On Friday the 13th
Maybe the biggest lesson in life is that there wouldn’t be the feeling of happiness unless there weren’t the feeling of misfortune. So by the age people – me at least – slowly get satisfied with the unpredictable flow of the life and the destiny. I have accepted my faith whatever it is. There’s no reason to fight back – because when fighting you can’t reach the inner peace. If I died in a plane crash tomorrow, I would be scared, of course, but I would die satisfied. Thankful about all those beautiful places I got to see.
There have been so many situations that I wonder that I’m still alive. Why me? Every day I read miserable news about death and accidents. Do angels exist – why did they want to protect me?
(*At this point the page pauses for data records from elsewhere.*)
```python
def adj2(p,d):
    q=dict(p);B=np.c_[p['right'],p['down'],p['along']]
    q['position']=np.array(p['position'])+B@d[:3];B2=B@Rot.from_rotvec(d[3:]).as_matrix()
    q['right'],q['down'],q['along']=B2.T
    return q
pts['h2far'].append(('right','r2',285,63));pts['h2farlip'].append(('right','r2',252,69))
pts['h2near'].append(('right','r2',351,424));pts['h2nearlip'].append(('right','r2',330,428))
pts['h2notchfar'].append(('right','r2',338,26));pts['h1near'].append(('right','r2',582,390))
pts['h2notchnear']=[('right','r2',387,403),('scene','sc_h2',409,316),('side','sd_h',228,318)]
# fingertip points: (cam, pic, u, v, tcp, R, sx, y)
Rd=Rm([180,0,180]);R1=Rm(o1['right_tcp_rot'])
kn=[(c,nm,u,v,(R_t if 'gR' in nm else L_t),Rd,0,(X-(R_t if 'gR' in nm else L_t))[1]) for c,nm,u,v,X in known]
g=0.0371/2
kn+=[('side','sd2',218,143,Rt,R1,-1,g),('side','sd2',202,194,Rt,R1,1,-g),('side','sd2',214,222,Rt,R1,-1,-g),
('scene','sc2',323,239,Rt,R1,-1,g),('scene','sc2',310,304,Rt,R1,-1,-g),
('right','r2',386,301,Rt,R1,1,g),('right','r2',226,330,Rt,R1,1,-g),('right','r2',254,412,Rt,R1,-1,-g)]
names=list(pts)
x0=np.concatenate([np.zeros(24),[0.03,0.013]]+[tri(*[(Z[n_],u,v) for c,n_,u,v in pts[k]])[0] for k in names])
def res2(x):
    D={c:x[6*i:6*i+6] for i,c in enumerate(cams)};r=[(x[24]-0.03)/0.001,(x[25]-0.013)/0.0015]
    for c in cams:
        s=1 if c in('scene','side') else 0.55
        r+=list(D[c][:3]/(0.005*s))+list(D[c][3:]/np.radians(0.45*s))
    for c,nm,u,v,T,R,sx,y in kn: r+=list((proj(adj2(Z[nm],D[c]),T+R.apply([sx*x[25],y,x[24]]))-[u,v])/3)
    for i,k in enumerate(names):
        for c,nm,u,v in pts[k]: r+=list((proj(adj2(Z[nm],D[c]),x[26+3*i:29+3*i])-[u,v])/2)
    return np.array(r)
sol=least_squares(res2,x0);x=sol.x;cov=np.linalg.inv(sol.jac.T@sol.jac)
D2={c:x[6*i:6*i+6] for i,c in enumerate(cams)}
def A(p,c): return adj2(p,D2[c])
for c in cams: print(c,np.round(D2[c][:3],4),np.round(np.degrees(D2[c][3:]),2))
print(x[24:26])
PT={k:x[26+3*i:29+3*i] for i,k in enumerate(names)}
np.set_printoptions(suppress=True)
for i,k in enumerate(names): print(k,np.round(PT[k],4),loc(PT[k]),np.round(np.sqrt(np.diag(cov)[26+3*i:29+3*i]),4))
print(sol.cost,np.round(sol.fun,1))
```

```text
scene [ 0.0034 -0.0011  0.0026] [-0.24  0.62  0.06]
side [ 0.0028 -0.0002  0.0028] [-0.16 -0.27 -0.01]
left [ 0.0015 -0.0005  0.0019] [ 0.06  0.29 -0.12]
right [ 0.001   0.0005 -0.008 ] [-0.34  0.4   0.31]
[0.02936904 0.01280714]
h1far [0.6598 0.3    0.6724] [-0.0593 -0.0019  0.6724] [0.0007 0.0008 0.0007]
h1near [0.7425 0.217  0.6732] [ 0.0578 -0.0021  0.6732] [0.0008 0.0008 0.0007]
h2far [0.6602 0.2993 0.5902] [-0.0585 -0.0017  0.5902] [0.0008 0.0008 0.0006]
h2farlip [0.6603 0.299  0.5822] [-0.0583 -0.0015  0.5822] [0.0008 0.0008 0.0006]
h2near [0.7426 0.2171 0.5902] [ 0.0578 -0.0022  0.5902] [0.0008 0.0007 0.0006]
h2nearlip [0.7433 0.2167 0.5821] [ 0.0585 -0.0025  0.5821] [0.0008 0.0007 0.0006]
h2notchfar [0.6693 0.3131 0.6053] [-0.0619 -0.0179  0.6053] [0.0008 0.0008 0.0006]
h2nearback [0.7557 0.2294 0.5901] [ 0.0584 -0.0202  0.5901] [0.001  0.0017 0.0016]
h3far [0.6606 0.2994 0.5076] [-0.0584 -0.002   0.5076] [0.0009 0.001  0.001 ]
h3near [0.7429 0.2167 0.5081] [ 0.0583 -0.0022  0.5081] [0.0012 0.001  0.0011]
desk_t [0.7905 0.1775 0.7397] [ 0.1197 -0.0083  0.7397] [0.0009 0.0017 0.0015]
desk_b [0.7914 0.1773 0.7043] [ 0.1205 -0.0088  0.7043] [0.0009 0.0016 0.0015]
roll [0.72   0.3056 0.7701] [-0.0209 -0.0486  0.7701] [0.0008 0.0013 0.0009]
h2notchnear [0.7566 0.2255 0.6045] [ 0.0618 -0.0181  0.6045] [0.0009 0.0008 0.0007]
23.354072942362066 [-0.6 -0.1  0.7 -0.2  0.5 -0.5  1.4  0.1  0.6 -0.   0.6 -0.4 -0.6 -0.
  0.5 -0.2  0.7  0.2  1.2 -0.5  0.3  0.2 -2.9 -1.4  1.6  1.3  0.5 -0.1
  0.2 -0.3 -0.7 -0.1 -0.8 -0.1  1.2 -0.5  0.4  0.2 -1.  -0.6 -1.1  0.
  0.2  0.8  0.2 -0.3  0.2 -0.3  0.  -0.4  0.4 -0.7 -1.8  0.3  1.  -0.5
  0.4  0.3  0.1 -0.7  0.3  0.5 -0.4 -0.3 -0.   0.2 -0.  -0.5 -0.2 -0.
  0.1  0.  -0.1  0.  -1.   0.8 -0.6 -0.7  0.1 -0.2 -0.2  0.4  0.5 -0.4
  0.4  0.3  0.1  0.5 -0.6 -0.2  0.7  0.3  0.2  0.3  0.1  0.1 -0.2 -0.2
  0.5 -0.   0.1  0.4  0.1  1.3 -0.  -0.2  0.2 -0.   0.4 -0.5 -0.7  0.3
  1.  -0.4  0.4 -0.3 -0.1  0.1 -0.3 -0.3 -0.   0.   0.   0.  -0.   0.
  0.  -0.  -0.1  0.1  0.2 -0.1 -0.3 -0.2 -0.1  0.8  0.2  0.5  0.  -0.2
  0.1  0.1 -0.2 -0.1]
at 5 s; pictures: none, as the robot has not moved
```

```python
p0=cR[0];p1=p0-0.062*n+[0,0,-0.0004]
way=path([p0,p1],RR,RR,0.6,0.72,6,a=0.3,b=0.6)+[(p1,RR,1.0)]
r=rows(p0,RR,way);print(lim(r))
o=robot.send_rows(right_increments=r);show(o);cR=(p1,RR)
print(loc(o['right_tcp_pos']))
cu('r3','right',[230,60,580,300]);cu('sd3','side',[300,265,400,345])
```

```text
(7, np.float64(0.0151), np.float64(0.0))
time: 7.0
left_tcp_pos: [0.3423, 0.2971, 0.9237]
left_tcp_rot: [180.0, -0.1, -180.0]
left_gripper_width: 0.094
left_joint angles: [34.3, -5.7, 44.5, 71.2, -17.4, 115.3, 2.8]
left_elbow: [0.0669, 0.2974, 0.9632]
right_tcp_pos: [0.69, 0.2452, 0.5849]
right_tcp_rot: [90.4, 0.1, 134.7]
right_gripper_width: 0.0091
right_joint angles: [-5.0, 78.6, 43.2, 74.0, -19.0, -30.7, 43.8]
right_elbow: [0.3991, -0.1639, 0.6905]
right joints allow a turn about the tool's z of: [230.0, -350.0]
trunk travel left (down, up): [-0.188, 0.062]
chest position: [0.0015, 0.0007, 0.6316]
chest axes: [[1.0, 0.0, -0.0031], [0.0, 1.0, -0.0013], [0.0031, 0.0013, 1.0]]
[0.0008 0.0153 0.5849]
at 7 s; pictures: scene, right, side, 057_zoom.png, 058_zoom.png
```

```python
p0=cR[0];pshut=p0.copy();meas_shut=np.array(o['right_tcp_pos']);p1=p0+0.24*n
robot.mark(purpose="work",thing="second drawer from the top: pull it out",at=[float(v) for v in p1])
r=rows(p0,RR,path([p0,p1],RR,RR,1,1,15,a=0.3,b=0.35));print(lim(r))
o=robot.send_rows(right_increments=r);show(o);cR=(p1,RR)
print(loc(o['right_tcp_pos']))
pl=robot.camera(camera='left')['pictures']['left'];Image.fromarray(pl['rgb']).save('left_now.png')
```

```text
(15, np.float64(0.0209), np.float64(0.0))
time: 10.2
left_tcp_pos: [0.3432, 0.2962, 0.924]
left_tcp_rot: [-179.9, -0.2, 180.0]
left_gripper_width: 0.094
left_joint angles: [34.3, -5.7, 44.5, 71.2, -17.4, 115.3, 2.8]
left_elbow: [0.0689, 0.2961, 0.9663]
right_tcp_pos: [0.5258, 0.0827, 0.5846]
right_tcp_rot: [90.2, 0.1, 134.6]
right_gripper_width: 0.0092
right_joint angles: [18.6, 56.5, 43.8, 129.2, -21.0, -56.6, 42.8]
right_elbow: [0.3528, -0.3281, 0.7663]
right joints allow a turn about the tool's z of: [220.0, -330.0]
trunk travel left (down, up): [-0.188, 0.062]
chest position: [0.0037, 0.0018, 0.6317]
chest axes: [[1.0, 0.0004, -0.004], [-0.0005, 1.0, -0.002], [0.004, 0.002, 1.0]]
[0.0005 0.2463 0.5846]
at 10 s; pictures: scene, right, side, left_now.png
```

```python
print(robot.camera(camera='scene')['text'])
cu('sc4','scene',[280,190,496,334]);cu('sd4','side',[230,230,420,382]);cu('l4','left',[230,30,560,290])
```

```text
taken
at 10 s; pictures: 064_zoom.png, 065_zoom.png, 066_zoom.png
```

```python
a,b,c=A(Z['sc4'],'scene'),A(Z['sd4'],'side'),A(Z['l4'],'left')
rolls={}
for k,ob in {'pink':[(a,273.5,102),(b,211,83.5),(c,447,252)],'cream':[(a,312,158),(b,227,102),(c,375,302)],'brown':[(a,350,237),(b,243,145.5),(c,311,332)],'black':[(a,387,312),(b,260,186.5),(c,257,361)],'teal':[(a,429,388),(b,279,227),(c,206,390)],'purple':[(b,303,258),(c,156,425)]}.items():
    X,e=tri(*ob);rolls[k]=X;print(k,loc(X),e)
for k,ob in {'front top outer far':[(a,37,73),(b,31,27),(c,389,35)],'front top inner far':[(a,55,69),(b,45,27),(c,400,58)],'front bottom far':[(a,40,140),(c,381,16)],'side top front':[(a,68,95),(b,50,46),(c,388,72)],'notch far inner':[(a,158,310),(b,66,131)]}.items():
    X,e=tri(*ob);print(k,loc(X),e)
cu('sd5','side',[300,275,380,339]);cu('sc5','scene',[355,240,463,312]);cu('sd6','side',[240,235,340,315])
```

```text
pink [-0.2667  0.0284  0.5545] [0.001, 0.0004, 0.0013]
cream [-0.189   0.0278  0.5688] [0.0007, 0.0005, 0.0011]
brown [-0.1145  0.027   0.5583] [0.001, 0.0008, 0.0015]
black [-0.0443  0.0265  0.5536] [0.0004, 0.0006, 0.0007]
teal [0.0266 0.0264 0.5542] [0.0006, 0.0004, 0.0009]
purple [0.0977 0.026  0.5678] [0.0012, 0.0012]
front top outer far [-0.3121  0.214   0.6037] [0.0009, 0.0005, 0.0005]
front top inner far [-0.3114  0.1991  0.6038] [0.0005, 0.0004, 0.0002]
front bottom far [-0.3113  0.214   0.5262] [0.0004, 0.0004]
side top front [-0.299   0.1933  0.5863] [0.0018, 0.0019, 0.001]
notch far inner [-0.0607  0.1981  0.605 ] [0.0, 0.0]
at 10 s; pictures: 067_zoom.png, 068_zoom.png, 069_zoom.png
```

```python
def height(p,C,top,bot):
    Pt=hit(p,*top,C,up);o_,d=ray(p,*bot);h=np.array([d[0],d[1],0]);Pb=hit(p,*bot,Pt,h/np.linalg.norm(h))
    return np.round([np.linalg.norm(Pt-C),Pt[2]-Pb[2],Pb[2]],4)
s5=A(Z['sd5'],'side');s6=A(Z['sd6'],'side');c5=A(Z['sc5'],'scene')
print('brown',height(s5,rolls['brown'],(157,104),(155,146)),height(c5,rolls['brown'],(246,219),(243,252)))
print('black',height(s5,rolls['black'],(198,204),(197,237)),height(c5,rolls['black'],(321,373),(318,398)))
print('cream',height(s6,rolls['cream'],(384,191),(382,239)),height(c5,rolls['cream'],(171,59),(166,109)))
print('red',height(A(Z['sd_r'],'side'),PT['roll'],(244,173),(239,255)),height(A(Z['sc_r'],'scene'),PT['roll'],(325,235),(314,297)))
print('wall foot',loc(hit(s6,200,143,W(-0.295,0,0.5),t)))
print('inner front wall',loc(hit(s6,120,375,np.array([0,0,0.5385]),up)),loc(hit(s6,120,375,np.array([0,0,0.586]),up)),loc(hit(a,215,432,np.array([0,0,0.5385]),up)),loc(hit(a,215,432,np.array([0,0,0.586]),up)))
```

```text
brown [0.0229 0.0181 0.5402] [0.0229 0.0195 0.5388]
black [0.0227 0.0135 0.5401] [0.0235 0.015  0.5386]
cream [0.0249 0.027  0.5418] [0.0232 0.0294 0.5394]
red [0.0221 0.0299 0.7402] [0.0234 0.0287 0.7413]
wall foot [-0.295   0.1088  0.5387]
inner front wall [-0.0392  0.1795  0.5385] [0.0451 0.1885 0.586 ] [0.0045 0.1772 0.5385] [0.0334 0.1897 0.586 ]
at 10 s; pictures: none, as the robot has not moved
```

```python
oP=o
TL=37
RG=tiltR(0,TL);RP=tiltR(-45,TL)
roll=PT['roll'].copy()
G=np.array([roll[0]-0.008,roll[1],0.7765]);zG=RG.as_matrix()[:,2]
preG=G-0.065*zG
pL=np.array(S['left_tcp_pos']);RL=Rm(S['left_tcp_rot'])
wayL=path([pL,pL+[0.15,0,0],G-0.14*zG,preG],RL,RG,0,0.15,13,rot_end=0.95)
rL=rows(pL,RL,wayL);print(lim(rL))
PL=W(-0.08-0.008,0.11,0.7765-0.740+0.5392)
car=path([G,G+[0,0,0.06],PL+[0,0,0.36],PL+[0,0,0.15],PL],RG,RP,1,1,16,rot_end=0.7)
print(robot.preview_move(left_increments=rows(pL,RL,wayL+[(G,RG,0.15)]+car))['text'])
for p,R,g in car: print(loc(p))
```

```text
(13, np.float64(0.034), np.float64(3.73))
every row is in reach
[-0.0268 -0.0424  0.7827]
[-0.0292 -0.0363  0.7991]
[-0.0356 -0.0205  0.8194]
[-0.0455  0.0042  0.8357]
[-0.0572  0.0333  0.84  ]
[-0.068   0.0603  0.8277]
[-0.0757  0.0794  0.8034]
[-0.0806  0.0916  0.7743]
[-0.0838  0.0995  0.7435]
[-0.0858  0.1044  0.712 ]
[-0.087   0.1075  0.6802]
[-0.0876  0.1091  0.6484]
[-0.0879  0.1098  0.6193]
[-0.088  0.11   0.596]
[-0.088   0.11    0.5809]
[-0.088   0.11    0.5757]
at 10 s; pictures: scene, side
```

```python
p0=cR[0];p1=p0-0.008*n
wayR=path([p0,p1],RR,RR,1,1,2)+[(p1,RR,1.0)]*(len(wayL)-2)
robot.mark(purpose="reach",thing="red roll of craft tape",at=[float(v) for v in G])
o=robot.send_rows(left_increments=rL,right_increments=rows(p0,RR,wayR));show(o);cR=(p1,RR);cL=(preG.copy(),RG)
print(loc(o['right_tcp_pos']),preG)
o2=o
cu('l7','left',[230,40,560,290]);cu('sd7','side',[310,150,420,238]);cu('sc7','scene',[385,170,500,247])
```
In Melbourne’s St Kilda, a car hit me. Luckily it was a doctor driving over me. You see there are good aspects in bad luck – blessing in disguise. Back then I was just laughing and sucking the laughing gas in the ambulance. But afterwards I have been thinking about it: I could have hit my head, and that would have been it. Because of my bum, you can still read my stories today – that’s how I landed from the 40km per hour speed! Ironically I was running when the accident happened – and then for the first time in my life I got fat because my ankle got fucked up and I had to take it easy and try out all the different flavours of Cadbury’s Australia.
In Cuba’s Havana, the wind blew me just to the right side because when I was walking on a fortress wall I suddenly dropped off. It hurt to plump down. But when I looked to the other side there was a hell of a drop! And these are just a few cases. Good luck within bad luck creates humility.
So based on this statistics that I’m exposed to the accidents I am trying to live like every day was the last. It’s very hard, though. I don’t always manage. Do we manage? I don’t think so. We see life as a self-evident truth. We should have less work and more pleasure without hurrying. The enjoying the moment aspect.
The most long-lasting bad luck that I have had lately is that I have been trying to get one cheque in Malta for one year (yes, they still use cheques here). To my misfortune the first couple of times, it had gone to a wrong address. And then when it finally came, it wasn’t signed. So if the bad luck or in this case rather Maltese chaos teaches something is the nerve. And I know that when I finally get that cheque I will be so happy. I will hype that small miracle, and I will go and pamper myself with something nice. But first I stop at the traffic lights and look around – even it was green (as in St Kilda, Melbourne).